Je balance mon mégot dans le cendrier déjà rempli et me dirige à la hâte dans la salle de bain. Je baisse la cuvette des toilettes, grimpe dessus et soulève le faux plafond duquel je sors une petite boite métallique. Ma boite de pandore. L'objet de mon désir en main, je redescends prudemment et m'installe sur la lunette. J'ouvre le couvercle pour vérifier le contenu : quelques comprimés d'oxycotin, de la poudre blanche dans un sachet hermétique. Kétamine, héroïne ou cocaïne ? Je ne sais plus. Je plonge mon auriculaire à l'intérieur, le glisse derrière ma lèvre supérieur... Aucun effet engourdissant n'envahit mon palais. Probablement de l'héroïne.

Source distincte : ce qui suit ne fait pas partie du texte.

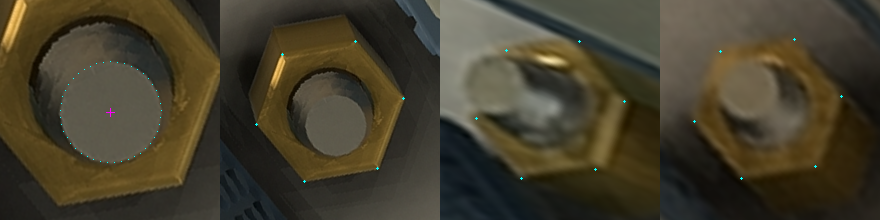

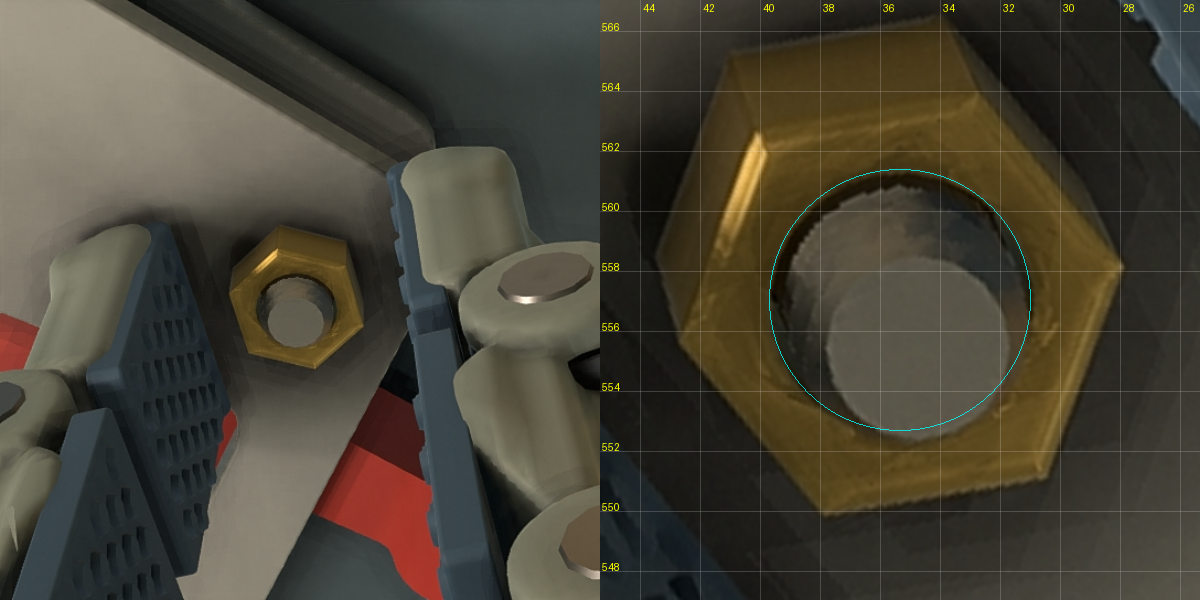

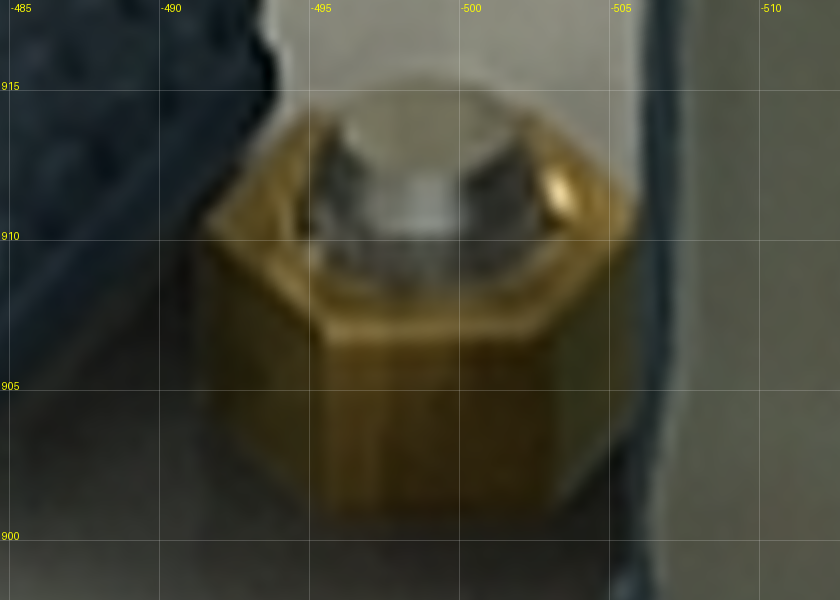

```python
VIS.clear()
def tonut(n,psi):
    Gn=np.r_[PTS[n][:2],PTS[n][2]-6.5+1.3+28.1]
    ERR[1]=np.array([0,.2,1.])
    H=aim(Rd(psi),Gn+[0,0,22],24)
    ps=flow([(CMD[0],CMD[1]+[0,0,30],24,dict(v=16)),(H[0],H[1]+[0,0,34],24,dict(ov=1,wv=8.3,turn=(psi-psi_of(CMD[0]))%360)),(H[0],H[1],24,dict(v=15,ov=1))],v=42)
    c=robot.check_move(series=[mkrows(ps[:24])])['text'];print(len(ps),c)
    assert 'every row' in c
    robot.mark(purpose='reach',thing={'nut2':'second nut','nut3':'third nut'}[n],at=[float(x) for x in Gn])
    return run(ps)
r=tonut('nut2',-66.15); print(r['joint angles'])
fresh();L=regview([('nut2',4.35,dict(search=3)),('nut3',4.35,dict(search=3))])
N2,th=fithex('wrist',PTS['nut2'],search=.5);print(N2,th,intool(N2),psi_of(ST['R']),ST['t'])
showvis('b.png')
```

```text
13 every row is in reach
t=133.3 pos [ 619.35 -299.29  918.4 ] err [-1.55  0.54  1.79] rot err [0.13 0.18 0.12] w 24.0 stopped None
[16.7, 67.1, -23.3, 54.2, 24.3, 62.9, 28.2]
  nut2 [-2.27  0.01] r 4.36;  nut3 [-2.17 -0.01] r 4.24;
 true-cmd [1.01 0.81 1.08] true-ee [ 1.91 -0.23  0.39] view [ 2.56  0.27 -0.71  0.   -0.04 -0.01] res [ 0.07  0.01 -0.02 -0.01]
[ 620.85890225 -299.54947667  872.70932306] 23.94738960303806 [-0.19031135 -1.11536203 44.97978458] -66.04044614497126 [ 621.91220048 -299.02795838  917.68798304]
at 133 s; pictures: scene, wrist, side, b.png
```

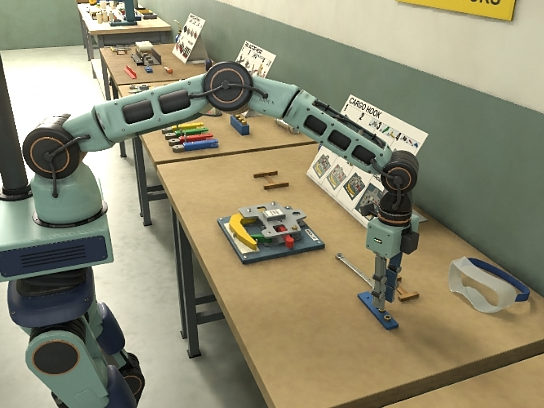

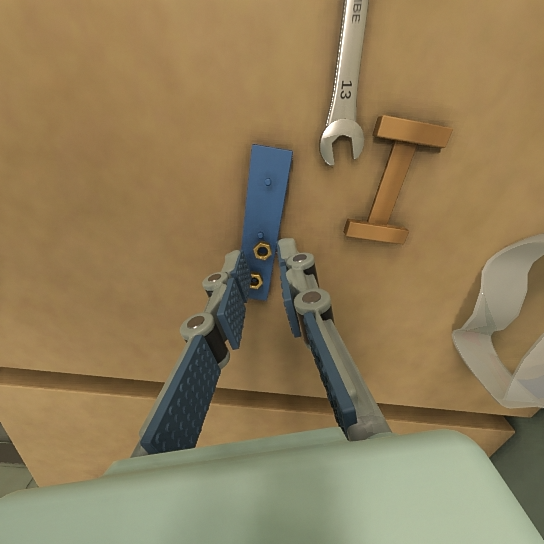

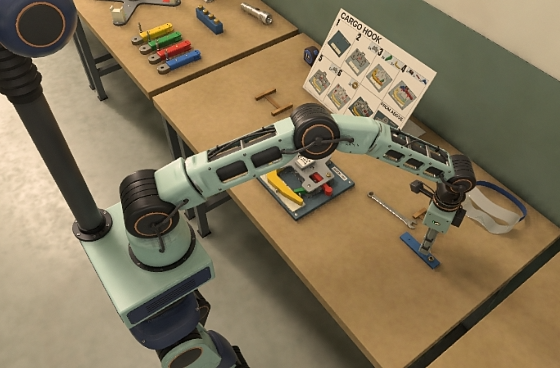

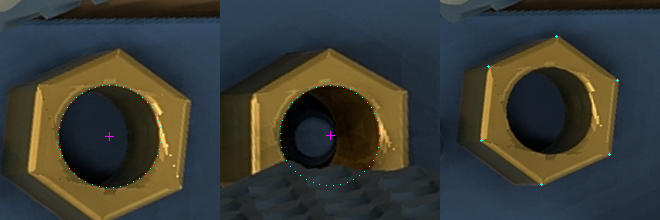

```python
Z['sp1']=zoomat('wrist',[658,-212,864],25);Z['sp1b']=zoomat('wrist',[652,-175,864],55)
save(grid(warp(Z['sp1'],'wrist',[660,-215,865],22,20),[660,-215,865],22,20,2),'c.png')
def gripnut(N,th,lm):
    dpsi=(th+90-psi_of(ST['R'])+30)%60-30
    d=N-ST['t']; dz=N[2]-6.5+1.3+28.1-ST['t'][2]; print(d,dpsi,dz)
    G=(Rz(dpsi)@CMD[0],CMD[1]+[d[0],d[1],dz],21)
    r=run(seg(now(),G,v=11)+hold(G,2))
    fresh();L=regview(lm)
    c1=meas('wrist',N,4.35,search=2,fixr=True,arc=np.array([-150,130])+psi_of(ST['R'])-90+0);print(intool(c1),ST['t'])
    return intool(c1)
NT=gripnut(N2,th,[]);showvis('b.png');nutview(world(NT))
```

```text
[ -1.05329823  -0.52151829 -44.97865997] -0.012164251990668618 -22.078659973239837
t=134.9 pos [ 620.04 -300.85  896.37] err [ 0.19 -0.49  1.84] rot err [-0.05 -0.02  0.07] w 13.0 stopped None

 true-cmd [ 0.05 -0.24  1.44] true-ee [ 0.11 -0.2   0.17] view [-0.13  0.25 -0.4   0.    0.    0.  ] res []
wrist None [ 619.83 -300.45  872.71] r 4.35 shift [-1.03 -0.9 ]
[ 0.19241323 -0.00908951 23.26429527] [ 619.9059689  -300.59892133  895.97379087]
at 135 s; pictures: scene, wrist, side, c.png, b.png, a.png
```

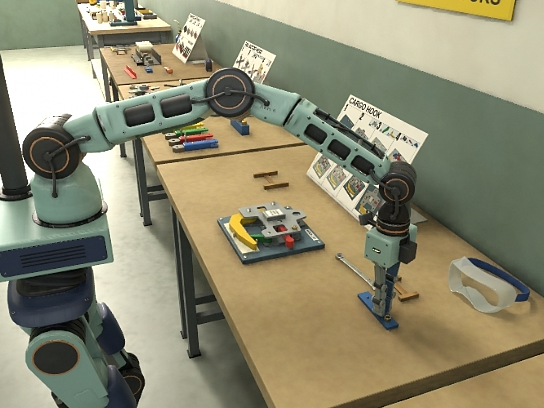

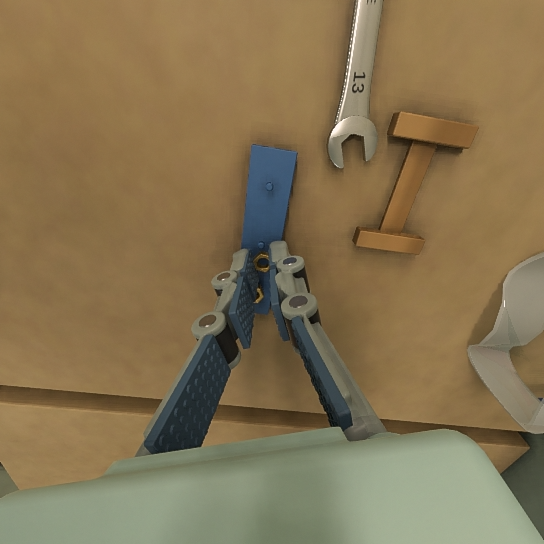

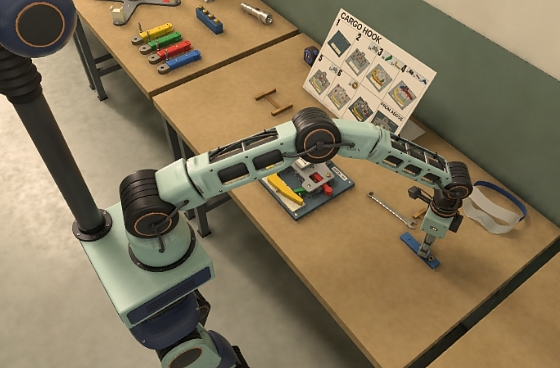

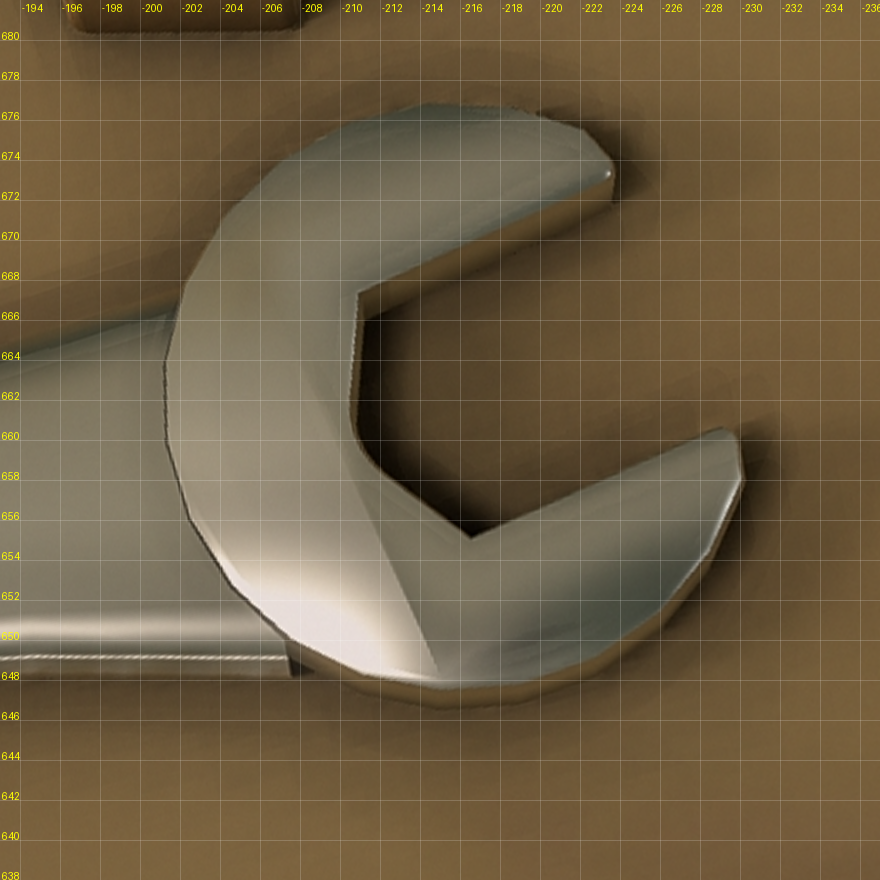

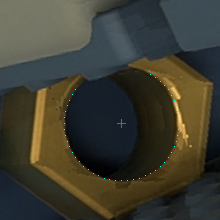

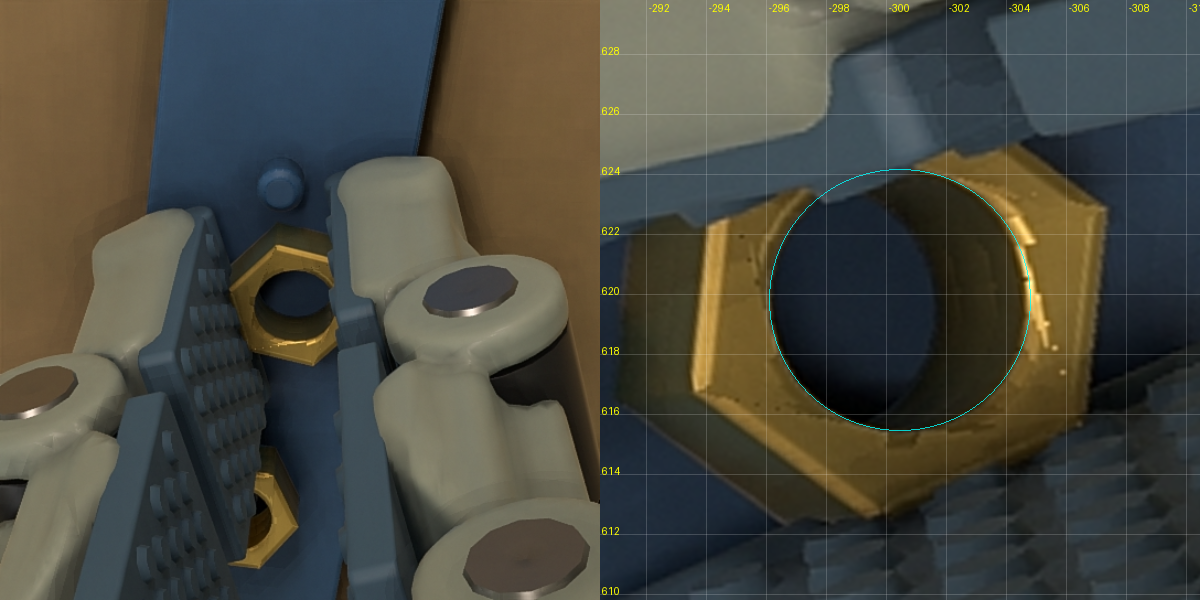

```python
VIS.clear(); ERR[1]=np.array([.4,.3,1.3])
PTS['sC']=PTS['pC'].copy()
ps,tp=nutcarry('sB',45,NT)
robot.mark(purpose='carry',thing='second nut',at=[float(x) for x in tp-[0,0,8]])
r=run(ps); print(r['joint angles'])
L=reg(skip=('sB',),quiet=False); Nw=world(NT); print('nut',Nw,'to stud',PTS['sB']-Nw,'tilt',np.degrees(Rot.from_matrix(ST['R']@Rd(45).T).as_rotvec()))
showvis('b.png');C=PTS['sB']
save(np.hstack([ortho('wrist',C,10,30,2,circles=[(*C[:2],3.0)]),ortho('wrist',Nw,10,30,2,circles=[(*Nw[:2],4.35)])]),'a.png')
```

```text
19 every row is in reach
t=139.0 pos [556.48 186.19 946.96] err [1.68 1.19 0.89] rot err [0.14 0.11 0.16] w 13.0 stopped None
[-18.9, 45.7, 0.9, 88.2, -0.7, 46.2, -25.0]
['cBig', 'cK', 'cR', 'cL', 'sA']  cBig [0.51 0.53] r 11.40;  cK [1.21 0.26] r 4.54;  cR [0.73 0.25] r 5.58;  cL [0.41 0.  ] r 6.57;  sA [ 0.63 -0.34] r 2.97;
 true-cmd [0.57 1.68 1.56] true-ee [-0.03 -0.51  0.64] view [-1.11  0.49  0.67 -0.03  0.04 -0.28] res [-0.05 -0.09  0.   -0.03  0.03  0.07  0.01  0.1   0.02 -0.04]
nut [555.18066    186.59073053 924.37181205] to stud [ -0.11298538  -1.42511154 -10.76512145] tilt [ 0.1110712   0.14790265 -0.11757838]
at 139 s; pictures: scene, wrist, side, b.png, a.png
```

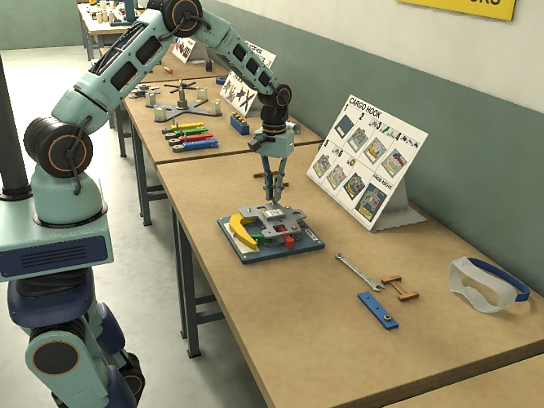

Si tous ces stratagèmes réussissent à éteindre le temps d'un trip mon empathie, ils n'effacent en rien les souvenirs pour lesquels je suis tombé dans cet engrenage. Ma main tremblante se resserre autour de la médaille suspendue à mon cou. Je me suis toujours promis de ne jamais toucher à l'argent de ma mère pour me procurer ma dope et ce n'est pas aujourd'hui que je compte rompre cette promesse. Je pourrais demander un prêt à mon grand-père, Alan, l'unique famille qu'il me reste, mais je ne lui ai plus adressé la parole depuis maintenant quatre ans. Revenir comme une fleur pour une histoire de fric la foutrait mal. Il ne me reste qu'une solution et elle me donne envie de vomir : retourner sur Kensington Street.